The answer for me came Thursday, Nov. 16, when I received a phone call from Steve, an old friend who lives in Connecticut.
"Don, I need a favor!" he said in a manner that spoke desperation. I knew something serious was to follow.
"Anything," I said, he being one of my inner circle of friends for whom that is an immediate response. Already committed to doing whatever he asked, I had a moment of dread as I waited for the other shoe to fall.
"Could you go to the stores in your town and get me about two or three boxes of Twinkies?"
"Huh?" The shoe hadn't fallen — it wasn't there. The simple request confused me.
"Don't they sell Twinkies in Connecticut?" I asked tentatively, suspicious of my friend's sense of humor. He explained that there wasn't a Twinkie to be had in the entire state of Connecticut; the company had folded its tent and withdrawn from making the most popular packaged junk food — oops, I mean snack food — in the USA. He told me a bit about the union problems and how the president of the company had declared bankruptcy earlier in the day.
Steve told his wife, "I think there may still be Twinkies available out west, especially in Oregon where no one knows anything about what's going on in the world." He likes to tease about how backward the Northwest is, especially in our little town of Ashland. I let him.
"So, how many do you want?" I ask.
"Oh, I think two boxes should be enough. That's probably 20 or maybe 40 packages and that should last me. I love Twinkies and I just want to have enough to eat one Twinkie every birthday."

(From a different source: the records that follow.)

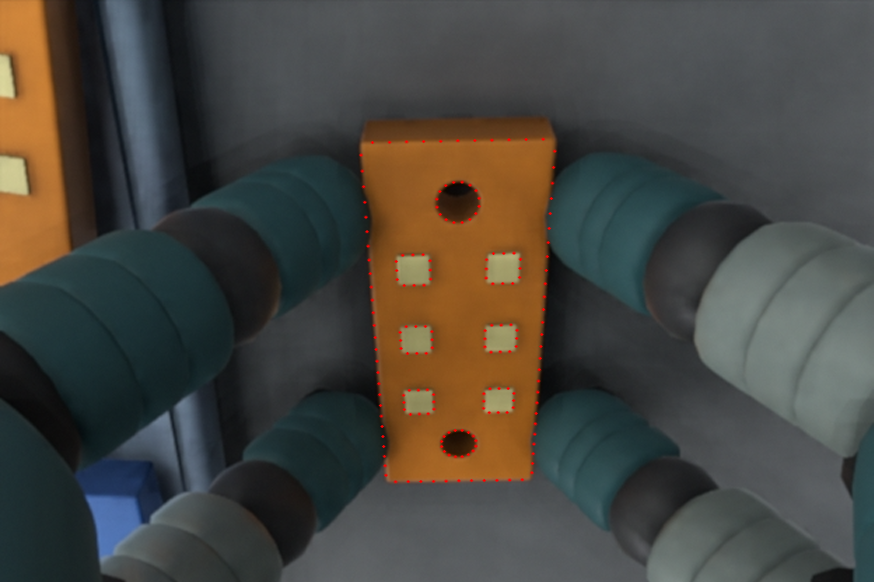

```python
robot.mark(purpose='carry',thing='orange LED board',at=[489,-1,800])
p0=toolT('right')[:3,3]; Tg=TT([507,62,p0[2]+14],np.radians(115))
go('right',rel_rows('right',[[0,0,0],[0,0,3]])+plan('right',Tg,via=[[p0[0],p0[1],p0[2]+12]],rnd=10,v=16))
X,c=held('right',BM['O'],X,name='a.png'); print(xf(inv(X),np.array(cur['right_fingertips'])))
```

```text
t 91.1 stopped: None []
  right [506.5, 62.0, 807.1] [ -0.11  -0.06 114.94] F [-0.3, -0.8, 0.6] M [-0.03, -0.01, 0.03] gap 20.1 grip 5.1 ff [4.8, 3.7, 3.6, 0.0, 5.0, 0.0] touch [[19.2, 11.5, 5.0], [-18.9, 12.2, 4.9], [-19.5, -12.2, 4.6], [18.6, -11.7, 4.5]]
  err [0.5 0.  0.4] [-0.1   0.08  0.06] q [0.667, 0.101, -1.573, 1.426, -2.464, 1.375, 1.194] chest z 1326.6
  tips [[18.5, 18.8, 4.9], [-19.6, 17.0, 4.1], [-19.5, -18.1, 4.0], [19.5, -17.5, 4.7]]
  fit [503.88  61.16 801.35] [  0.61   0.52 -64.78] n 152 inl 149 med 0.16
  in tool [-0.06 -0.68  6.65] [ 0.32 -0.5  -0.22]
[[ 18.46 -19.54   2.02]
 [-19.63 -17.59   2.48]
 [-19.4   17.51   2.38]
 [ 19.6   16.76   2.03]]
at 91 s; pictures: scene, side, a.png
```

I made a quick calculation and figured out that since he's 58 years old now, 20 packages would last him until he's 78, 40 until he's almost at the century mark. Worst-case scenario, he could eat one Twinkie from the twins in each packet, and a box of 20 would last him until his 98th year.
"No problem," I assured Steve, and we talked about other things for a while before ending the call with, "I love you!" to each other.

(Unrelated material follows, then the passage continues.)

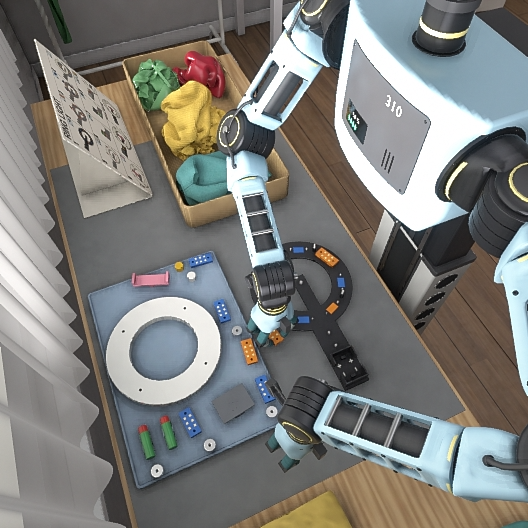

I stopped by the Safeway on my way to the movies an hour later and asked where the Twinkies were located. Understand, I've never eaten a Twinkie in my life; this was new territory, physically and metaphorically for me. The checker told me they were all sold out. "You're kidding me, right?" I smiled.

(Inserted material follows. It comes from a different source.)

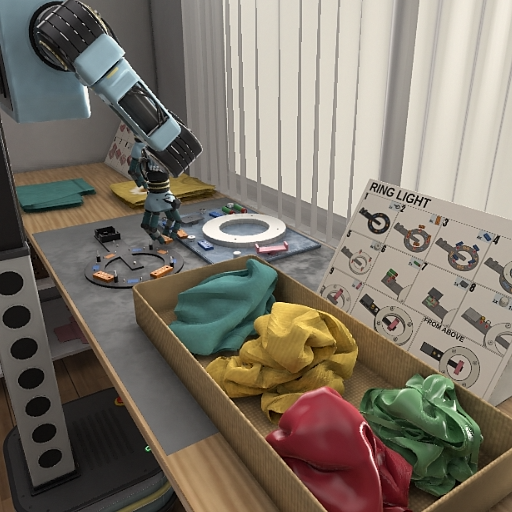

"Nope! They sold out right after the announcement of bankruptcy today." I went to the aisle to make sure, and there it was — empty shelves. Not just Twinkies, but Cupcakes, Donettes, and every other Hostess product were all gone. I went to the movie and figured I'd check the other stores when I got out of my movie.
I continued my search after the movie, driving to three other supermarkets with the same success — none! I moved on to smaller outlets, a few Minute Markets, gas stations, several 7-11 stores and was able to finally garner seven packets of Twinkies. I was about to give up when I remembered the Petrol Station had a store. I made a six-mile U-turn hoping against hope that it would fill my basket. It didn't. They had one lonely package and I bought it for another $2. What is the world coming to when the hottest item in retail is the nutritionally deprived Twinkie?
I returned home 35 miles and two hours later, having exhausted the search of 22 stores and buying their remaining eight packages of Twinkies. I was frustrated, disappointed and physically worn out. I packed, with great care, Twinkie delicacies in a box, each package surrounded and separated carefully by bubble wrap, sealed it and addressed it to Steve, ready to be mailed.
As I sat watching TV later, I thought, well, I had an interesting experience tonight, but I also learned what filial love means: Driving two hours in the dead of night to 22 stores to find eight packets of Twinkies.
Don Dolan lives in Ashland.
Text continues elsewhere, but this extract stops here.